4. Piperidindion dan metaqualon
Piperidin menyerupai barbiturat. Obat sedatif-hipnotik yaitu berupa glutetimid dan metiprilon, yang mempunyai efek serupa dengan barbiturat dengan masa kerja singkat, kedua obat ini dipasarkan sebagai non aditif, terapi obat-obat ini menimbulkan adiksi dan dapat menimbulkanreaksi merugikan yang serius, seperti kolaps vasomotor, anemia aplastik yang berat dan reaksi alergi. Iritasi lambungkadang-kadang terjadi

1 komentar:

  1. Irrespective of receiving daily oral or future injectable depot therapies, these require health care visits for medication and monitoring of safety and response.

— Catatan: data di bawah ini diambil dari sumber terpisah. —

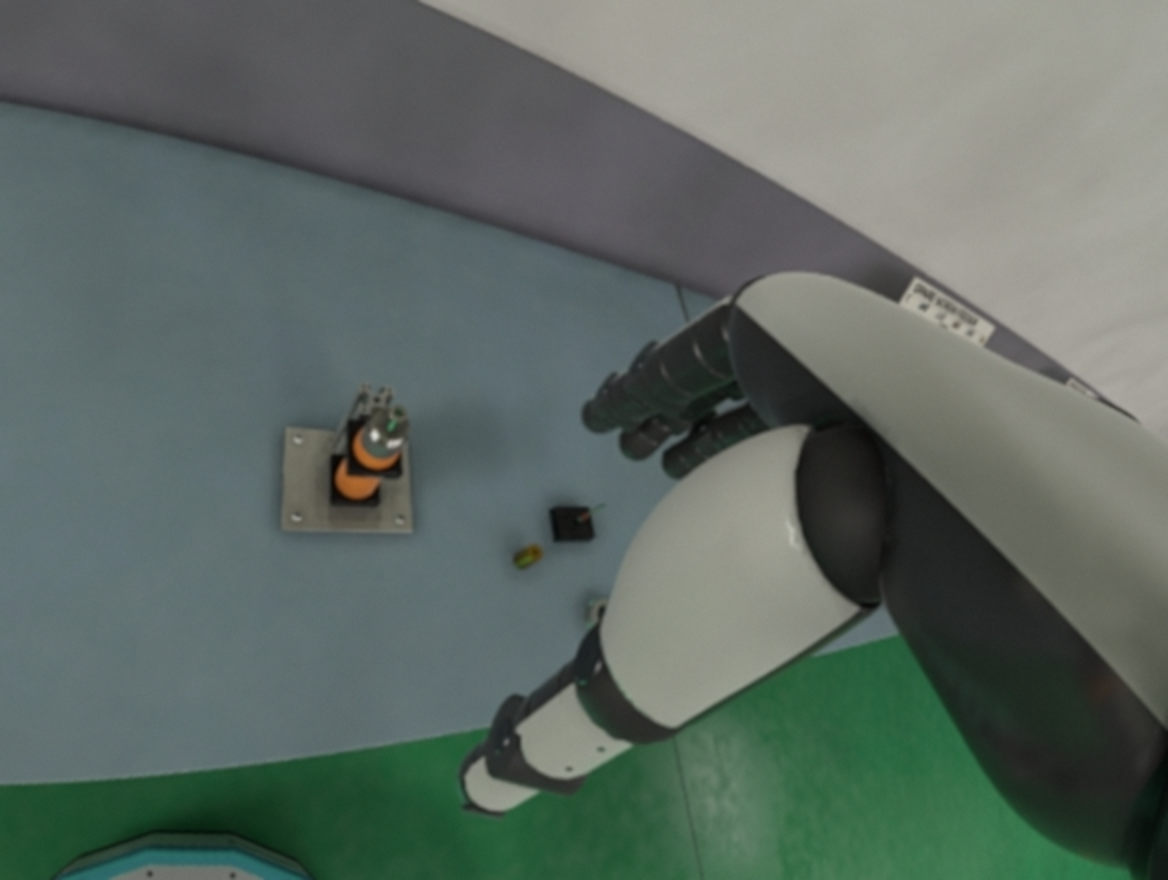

If patients are treated early enough, before a lot of immune system damage has occurred, life expectancy is close to normal, as long as they remain on successful treatment. However, when patients stop therapy, virus rebounds to high levels in most patients, sometimes associated with severe illness because i have gone through this and even an increased risk of death. The aim of “cure”is ongoing but i still do believe my government made millions of ARV drugs instead of finding a cure. for ongoing therapy and monitoring. ARV alone cannot cure HIV as among the cells that are infected are very long-living CD4 memory cells and possibly other cells that act as long-term reservoirs. HIV can hide in these cells without being detected by the body’s immune system. Therefore even when ART completely blocks subsequent rounds of infection of cells, reservoirs that have been infected before therapy initiation persist and from these reservoirs HIV rebounds if therapy is stopped. “Cure” could either mean an eradication cure, which means to completely rid the body of reservoir virus or a functional HIV cure, where HIV may remain in reservoir cells but rebound to high levels is prevented after therapy interruption.Dr Itua Herbal Medicine makes me believes there is a hope for people suffering from,Parkinson's disease,Schizophrenia,Cancer,Scoliosis,Fibromyalgia,Fluoroquinolone Toxicity
    Syndrome Fibrodysplasia Ossificans Progressiva.Fatal Familial Insomnia Factor V Leiden Mutation ,Epilepsy Dupuytren's disease,Desmoplastic small-round-cell tumor Diabetes ,Coeliac disease,Creutzfeldt–Jakob disease,Cerebral Amyloid Angiopathy, Ataxia,Arthritis,Amyotrophic Lateral Sclerosis,Alzheimer's disease,Adrenocortical carcinoma.Asthma,Allergic diseases.Hiv_ Aids,Herpe ,Copd,Diabetes,Hepatitis,I read about him online how he cure Tasha and Tara so i contacted him on drituaherbalcenter@gmail.com even talked on whatsapps +2348149277967 believe me it was easy i drank his herbal medicine for two weeks and i was cured just like that isn't Dr Itua a wonder man? Yes he is! I thank him so much so i will advise if you are suffering from one of those diseases Pls do contact him he's a nice man.